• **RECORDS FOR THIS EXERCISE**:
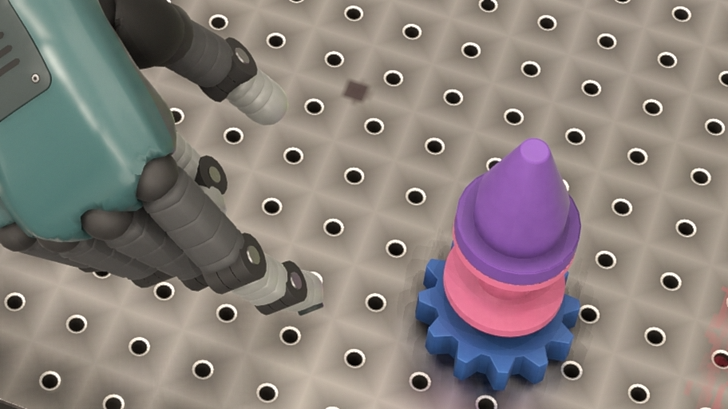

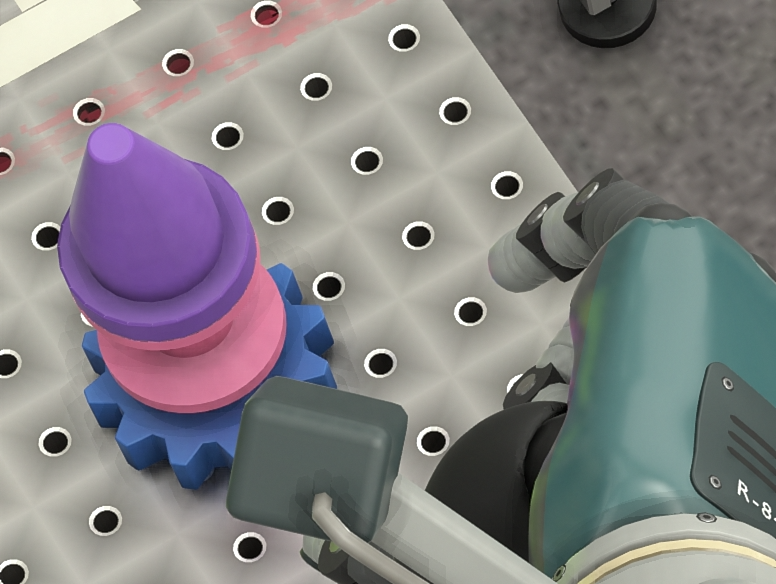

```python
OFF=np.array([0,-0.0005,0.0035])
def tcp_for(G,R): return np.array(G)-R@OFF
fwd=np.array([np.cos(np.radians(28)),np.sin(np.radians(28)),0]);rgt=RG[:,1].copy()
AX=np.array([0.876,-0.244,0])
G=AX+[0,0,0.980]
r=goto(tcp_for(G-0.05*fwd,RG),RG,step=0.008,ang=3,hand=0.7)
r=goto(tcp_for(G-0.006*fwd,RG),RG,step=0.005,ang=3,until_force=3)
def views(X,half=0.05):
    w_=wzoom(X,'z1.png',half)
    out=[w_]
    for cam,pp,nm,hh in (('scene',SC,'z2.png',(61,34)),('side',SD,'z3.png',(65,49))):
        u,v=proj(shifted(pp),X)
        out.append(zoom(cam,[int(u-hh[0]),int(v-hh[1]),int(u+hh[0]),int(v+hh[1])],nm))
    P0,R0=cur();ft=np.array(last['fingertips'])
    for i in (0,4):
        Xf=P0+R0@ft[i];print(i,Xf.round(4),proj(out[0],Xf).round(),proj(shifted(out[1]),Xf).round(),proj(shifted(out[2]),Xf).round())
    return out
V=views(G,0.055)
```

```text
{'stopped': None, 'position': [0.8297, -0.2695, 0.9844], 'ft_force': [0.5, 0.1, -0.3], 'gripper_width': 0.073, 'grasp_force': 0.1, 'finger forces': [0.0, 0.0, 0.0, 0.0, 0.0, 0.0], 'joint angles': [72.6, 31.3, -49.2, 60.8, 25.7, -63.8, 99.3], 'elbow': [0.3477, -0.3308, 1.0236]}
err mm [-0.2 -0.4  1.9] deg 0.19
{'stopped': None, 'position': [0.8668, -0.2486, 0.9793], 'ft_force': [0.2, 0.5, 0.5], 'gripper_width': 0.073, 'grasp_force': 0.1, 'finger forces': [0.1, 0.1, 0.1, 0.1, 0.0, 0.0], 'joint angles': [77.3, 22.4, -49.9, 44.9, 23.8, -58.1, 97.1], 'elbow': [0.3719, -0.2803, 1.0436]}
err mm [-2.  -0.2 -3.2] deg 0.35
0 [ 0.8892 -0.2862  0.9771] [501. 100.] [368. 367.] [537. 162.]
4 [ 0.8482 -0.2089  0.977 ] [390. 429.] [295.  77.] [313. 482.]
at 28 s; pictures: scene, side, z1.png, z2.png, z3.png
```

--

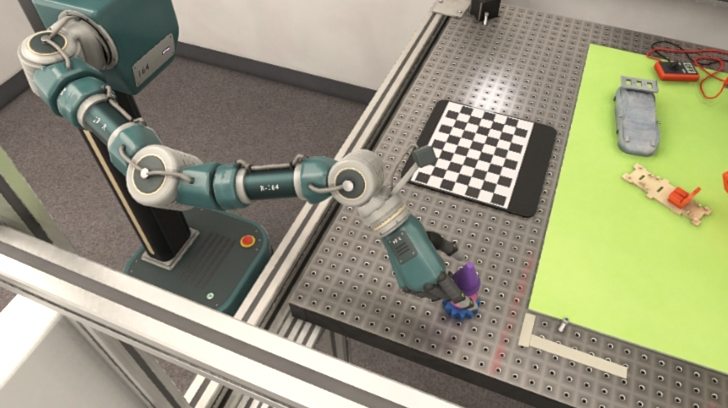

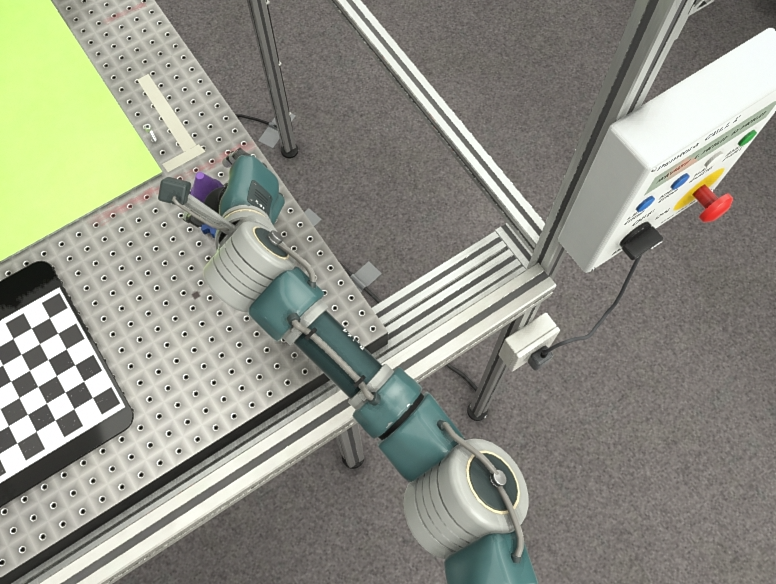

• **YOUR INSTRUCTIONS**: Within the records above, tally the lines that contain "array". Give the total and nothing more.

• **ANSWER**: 5